Rotten Tomatoes gave it an 88 percent rating but the number that matters is the boffo $1.18 billion “Barbie” had earned as of Aug. 13. You’re talking real money.
“Barbie” the movie is an opinion divider in these divisive times. The story made my patriarchy-obsessed, anarcho-feminist friend cry and laugh and girl-power-fist pump and cry some more.
In this corner you have pressured-speech, right-wing-nong Ben Shapiro babbling and yaddaing on for 43 minutes about the wokeness of “Barbie.”
In that other corner, usually grumpy New Yorker reviewer Richard Brody loved the movie in a review effusively titled “Barbie is Brilliant, Beautiful and Fun as Hell.” Brody babbled a bit himself: “’Barbie’ is about the intellectual demand and emotional urgency of making preëxisting subjects one’s own, and it advocates for imaginative infidelity, the radical off-label manipulation of existing intellectual property.”
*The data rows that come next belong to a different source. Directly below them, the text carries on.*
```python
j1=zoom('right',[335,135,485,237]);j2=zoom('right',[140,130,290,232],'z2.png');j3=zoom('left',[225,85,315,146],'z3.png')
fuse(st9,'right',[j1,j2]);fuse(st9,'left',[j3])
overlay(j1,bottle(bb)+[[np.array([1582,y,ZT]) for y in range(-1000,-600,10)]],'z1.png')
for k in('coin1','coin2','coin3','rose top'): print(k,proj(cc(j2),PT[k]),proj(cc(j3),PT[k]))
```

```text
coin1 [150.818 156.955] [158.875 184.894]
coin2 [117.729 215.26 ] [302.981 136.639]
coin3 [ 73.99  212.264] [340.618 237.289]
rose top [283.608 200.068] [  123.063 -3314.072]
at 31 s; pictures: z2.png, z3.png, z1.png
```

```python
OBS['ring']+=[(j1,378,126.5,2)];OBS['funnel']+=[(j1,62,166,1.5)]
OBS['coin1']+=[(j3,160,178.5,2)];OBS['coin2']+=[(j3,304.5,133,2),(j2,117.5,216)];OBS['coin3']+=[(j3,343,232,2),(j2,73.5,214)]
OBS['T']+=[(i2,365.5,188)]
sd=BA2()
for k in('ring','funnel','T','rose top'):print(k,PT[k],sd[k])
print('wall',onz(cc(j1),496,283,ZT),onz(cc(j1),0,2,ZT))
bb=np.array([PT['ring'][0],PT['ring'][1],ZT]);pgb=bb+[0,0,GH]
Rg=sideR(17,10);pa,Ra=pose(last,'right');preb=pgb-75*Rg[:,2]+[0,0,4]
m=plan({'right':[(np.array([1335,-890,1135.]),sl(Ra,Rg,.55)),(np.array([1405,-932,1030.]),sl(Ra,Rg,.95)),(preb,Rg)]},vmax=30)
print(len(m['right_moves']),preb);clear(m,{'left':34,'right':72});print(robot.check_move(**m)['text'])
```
You’ll just have to see it for yourself, but if you can’t wait for “Barbie” to come streaming into your home theater, Cineopolis is a pretty cool place to see this Malibu-infused movie. And since you’re over there anyway maybe stop at Costco or In N Out before you canyon-rush back to this side and breathe a big sigh of relief that Malibuland is what it is — a beautyarchy mostly undefiled by the mallaise and Agouraphobia of the outside world.